There are several factors missing from the latest eurodollar rout. Well, not really missing so much as sitting this one out to this point in time. We knew things were really getting serious in 2015 when the Japanese yen joined the currency parade. Only it didn’t fall as others had, JPY rather rose very much against the Bank of Japan.
Over the subsequent years, the pattern has largely filled out in that manner; JPY UP = BAD, as it was. That held true even as late as March this year, where a high in yen against the dollar marked some of the more visible shakeups.
But as EM currencies are behaving like they did two and a half years ago, JPY isn’t. Right now, it is largely trading on the periphery. CNY is taking up all the space for obvious reasons. The yen being in the background to it isn’t by chance, either. I have to believe it is by design.
Not that there are government and central bank officials huddled in Tokyo hammering out the daily trading direction of JPY, cajoling it over time toward “devaluation.” For one, the Bank of Japan is run by clowns. Even if they wanted to intervene directly it would have been far more likely to have had the opposite effect (such as NIRP in January 2016).
No, this is about Japanese banks. They wanted in on the eurodollar business as it moved toward Asia in the immediate aftermath of 2008. You know the old saying, be careful what you wish for.
That’s the upshot of waking up to global “dollar” reality, even if a little late to the realization. When the next one comes, or is coming, you aren’t situated right at the front of the downside.
It doesn’t mean, however, Japan is out altogether. Far from it. Japanese banks are still in the eurodollar business and tied to China. Like some mafia family organization, once you are in there is no getting out, at least not all the way. They can cut back and turn off some of their activities but not all of them. There is still very much a “dollar” redistribution business running through Tokyo.
That would be, for me, one indication of moving deeper into the red at least as I sketched out these reflation/deflation cycles last week. If JPY were to suddenly and sharply move inversely to CNY, it might propose those kinds of self-reinforcing behaviors that are down at the worst of things.
Does Japan’s retreat from the Asian “dollar” make it more likely or less likely to happen? I don’t know for sure, but I suspect that if it does develop by this setup a JPY/CNY cross would propose nothing good.
That said, there is plenty to suggest what’s already turned some shade of red. Hints of deflation abound already, the descent from reflation green back toward the wrong direction.
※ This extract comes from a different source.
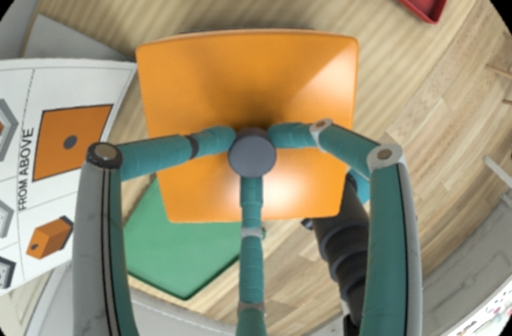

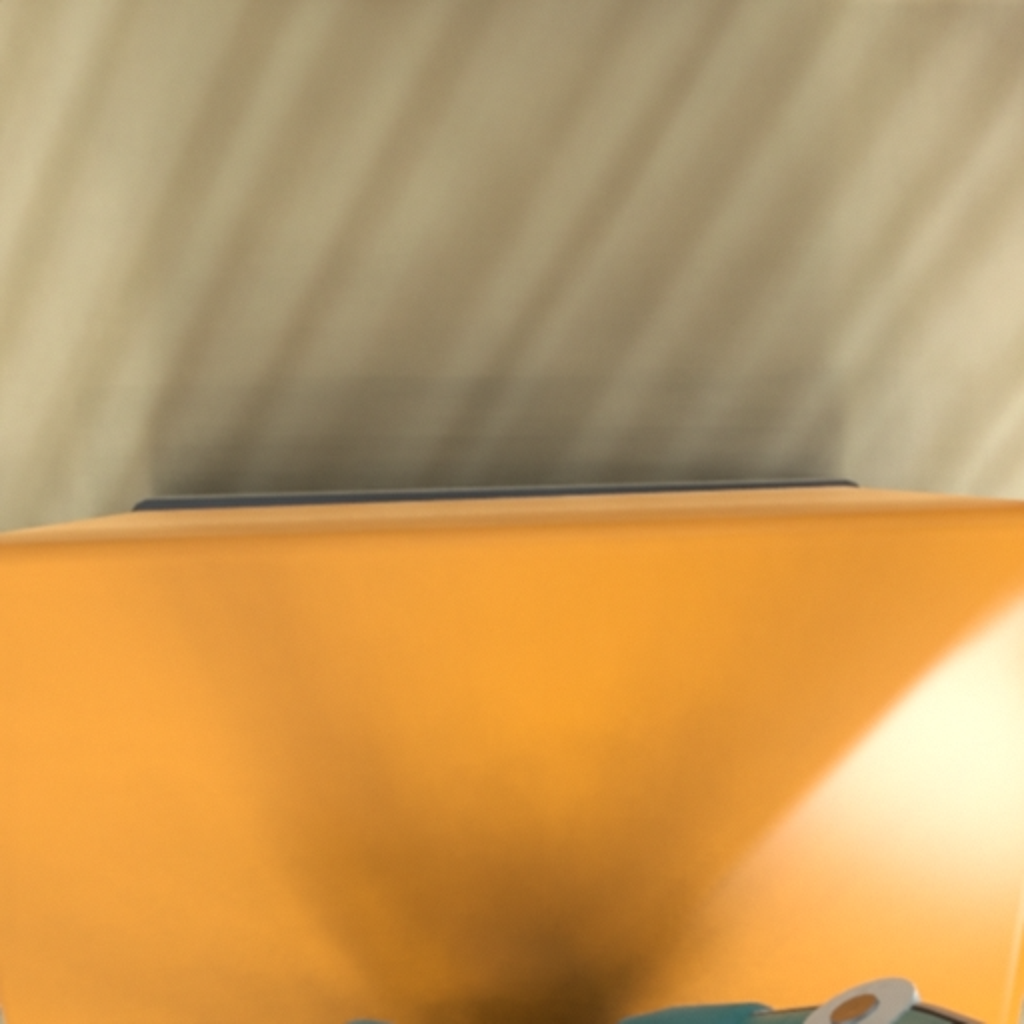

A lot, obviously, is trading off CNY which is what you would expect. Because of it, the money metals are suffering new lows. Gold is back down less than $1,250 on global rather than repo collateral (though a small rise in fails the week of June 20, if from a low level the prior week), which if it keeps going a little more in the same direction will be less than the mid-December low. It would mark a serious departure from reflation.
Copper is already at a nine-month low and still falling. After jumping at the start of last month, it has been crushed by CNY’s sudden, intense fall.
One notorious commodity remaining conspicuously on the sidelines well outside of deflation is crude oil. WTI and other benchmarks are supported by geopolitics and really uncertainty about the small “e” economics of the former “supply glut.” A lot of American oil has been exported which has helped alleviate the physical imbalance, but ultimately what does that really mean?
Is it an indication of actual growth, or, like 2013 and early 2014, the final false hopes of dwindling reflation sentiment as the global economy slowly turns over yet again? Reflation doesn’t die all at once uniformly. Like everything, it’s a lengthy process.
If WTI and JPY were to crack in the weeks and months ahead, that would really mean something. Not that we shouldn’t be concerned now; we don’t need to look at things in binary fashion. The possible or even likely end of Reflation #3 doesn’t necessarily mean the beginning of Eurodollar Event #4. There is some space in between them.
Still, the more of deflationary hints that might appear the less likely the self-reinforcing stuff remains at bay.